7 Powerful GST on Lassi and Buttermilk Facts Every Dairy Business Must Know in 2026

01 July 2026

Lassi and buttermilk sales jumped over 40% this season, pulling shelf space away from cold drinks across India's ₹1.1 lakh crore beverage market. Behind that growth sits a tax structure most sellers never look at closely. GST on lassi and buttermilk sits at 0-5%, while carbonated drinks carry a 40% tax load, and that gap is quietly deciding who wins this category.

For a dairy beverage business, getting this rate wrong is not a minor bookkeeping issue. It changes your pricing, your margins, and your exposure during a GST audit. Having handled GST registration and classification work for food and beverage brands over the past several years, I have seen how often this single classification decision gets missed. This guide breaks down exactly what rate applies, when, and what to do about it.

What Is the GST Rate on Lassi and Buttermilk?

Quick Answer: GST on lassi and buttermilk is 0% for loose, unbranded sales and generally 5% for pre-packaged, branded versions. It works through HSN code 0403, which classifies fermented and acidified dairy products. Most commonly applied by dairy processors selling through retail and quick-commerce channels.

The rate split comes down to one factor: packaging and labelling, not the recipe itself. A loose glass of buttermilk sold at a local dairy counter is exempt. The same product bottled and sold under a brand name typically attracts GST, based on the current notification in force.

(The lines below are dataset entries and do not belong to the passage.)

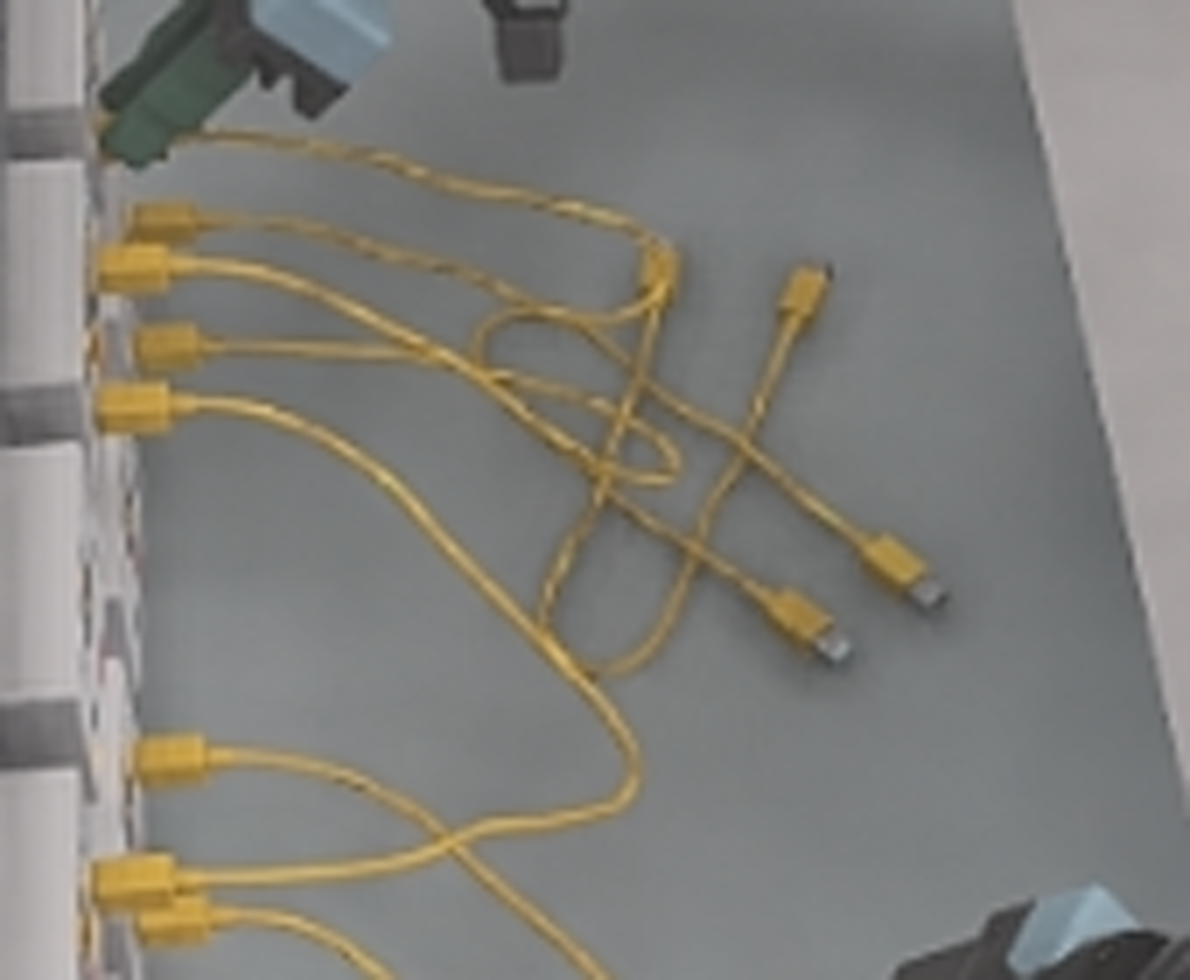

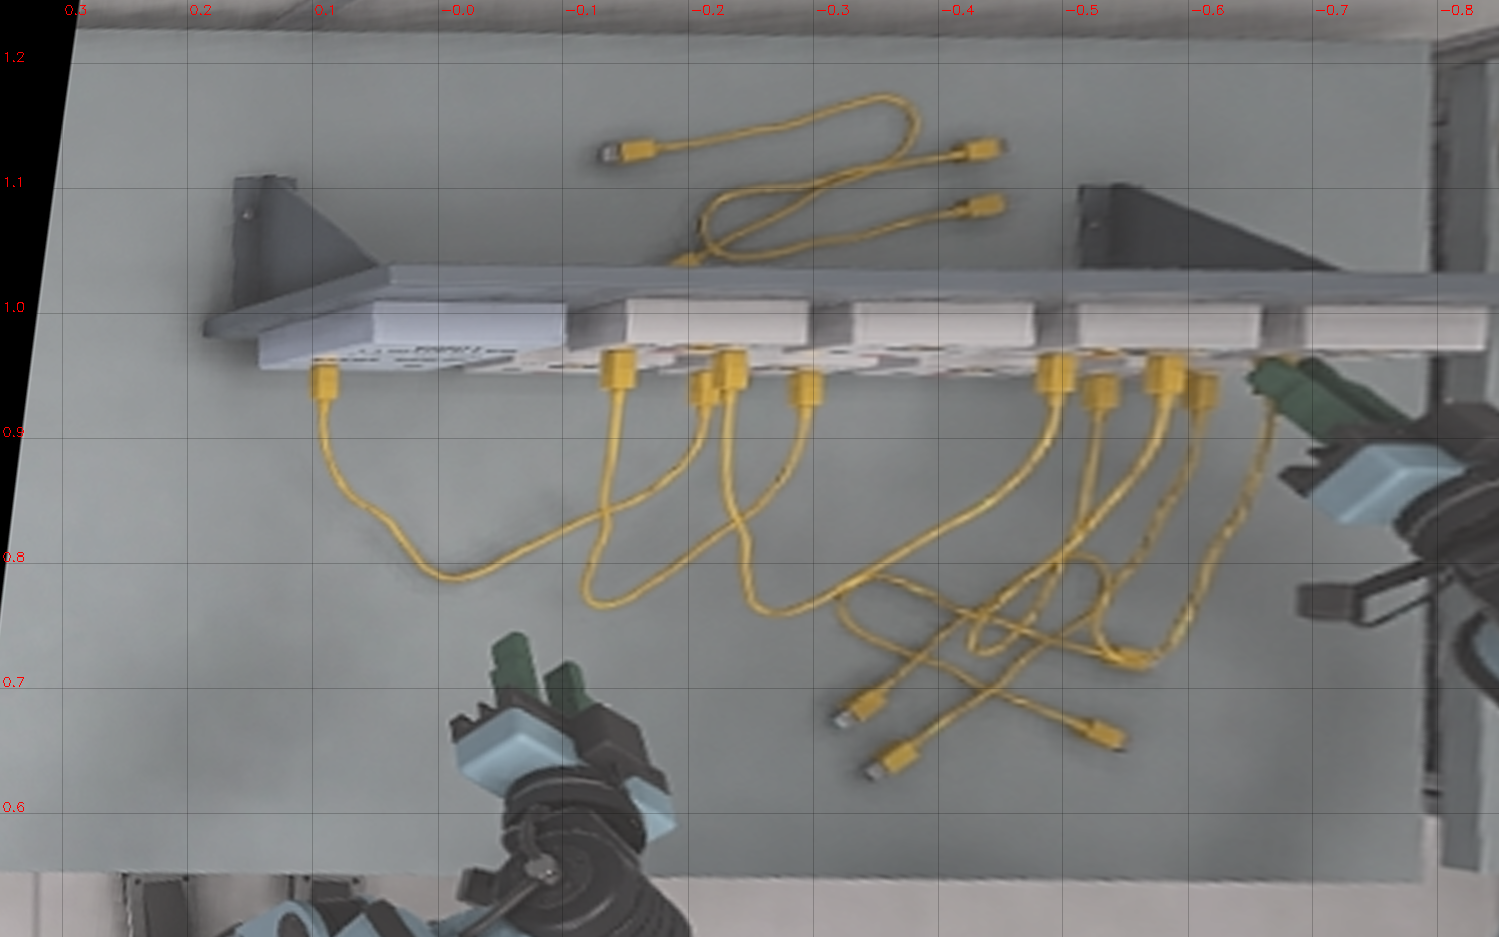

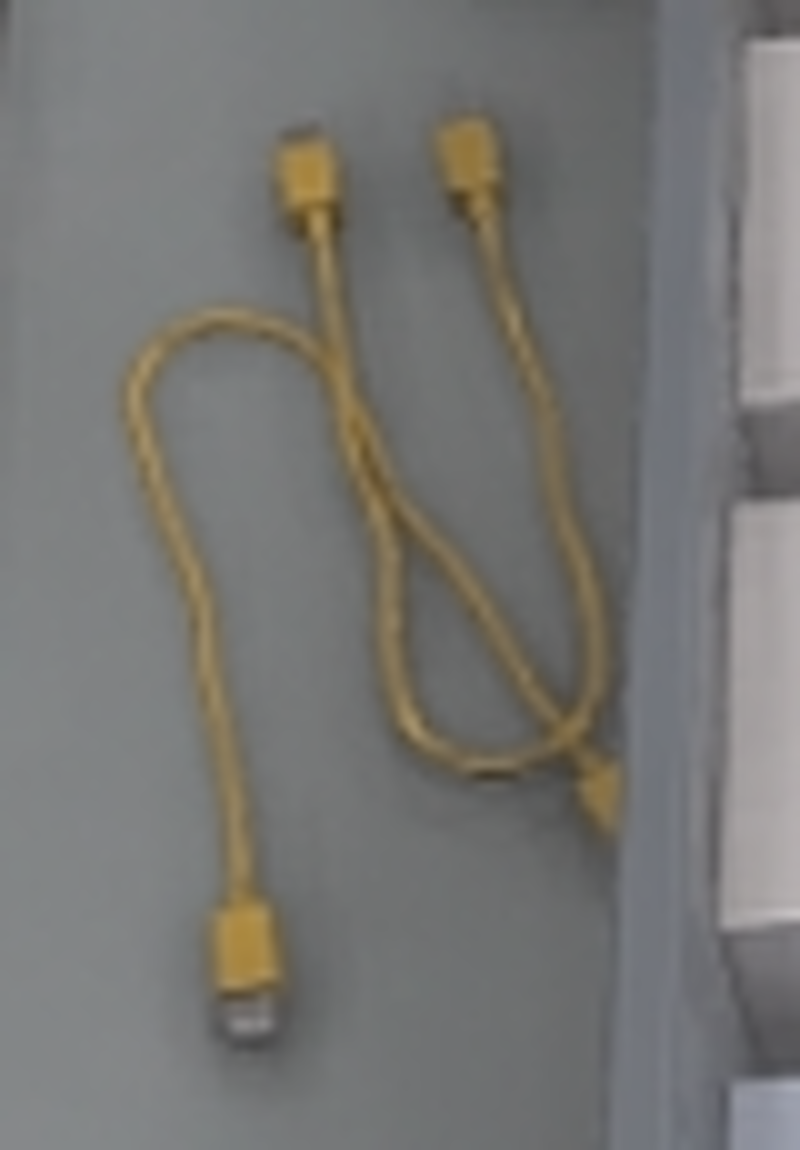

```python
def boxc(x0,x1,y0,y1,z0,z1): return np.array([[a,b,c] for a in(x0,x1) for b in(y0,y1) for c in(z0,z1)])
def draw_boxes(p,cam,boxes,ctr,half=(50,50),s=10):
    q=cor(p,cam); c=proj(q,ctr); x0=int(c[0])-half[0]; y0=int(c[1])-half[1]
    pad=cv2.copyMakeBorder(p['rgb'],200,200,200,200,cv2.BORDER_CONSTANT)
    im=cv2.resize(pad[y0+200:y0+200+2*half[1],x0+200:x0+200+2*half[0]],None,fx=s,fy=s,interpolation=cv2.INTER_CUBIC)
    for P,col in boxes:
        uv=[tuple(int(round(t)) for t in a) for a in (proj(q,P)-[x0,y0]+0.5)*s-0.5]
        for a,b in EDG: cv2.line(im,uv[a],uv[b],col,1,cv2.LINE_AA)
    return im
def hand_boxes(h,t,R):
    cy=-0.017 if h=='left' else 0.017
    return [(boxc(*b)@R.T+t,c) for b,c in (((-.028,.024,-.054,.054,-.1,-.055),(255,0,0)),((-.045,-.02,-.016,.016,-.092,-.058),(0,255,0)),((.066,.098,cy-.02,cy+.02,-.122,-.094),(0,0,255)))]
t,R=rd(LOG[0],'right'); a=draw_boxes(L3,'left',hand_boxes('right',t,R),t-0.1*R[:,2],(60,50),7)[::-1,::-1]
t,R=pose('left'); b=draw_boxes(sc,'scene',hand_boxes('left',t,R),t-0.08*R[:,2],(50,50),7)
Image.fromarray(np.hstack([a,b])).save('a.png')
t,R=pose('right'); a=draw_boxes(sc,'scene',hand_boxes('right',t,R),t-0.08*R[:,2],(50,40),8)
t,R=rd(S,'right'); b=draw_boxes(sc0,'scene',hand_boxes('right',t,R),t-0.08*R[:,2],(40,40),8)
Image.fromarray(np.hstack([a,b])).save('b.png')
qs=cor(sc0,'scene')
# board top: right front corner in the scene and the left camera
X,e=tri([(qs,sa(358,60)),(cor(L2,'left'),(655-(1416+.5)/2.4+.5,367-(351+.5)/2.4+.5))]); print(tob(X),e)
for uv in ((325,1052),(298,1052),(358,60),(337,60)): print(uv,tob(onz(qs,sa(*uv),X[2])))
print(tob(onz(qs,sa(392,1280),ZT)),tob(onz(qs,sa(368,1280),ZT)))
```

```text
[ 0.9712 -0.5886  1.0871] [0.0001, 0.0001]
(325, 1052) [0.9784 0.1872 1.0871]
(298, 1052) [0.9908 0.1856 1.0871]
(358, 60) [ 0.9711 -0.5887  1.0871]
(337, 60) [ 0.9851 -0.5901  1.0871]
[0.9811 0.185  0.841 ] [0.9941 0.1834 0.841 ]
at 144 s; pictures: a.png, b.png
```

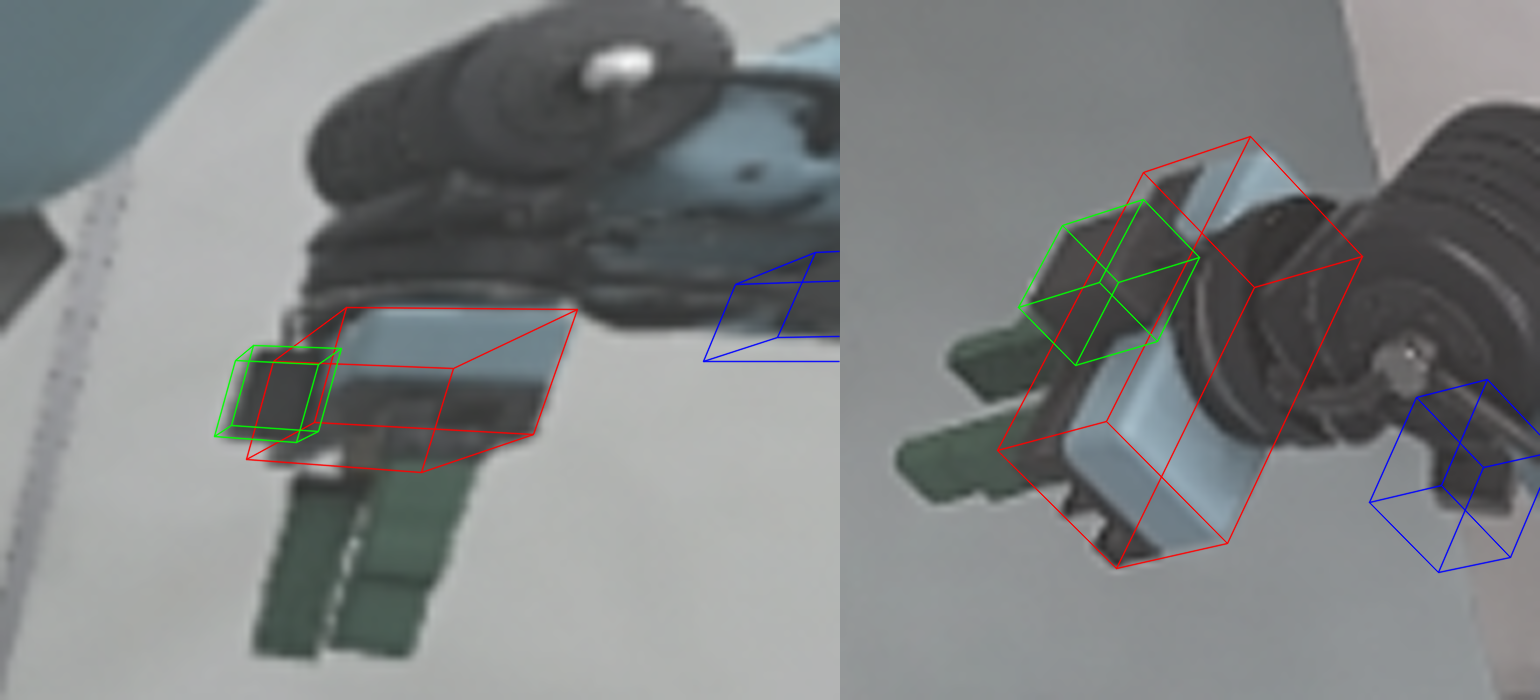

Recent GST Council rationalisation in September 2025 shifted several packaged dairy items back toward the exempt category, which means sellers need to check the live notification rather than rely on last year's invoice format.

Why Packaging Status Changes the Rate

The GST Council treats branded, packaged food differently from loose commodity sales, largely to track organized sector revenue while keeping unbranded staples affordable for lower-income buyers. This is the same logic applied across rice, flour, and other packaged staples.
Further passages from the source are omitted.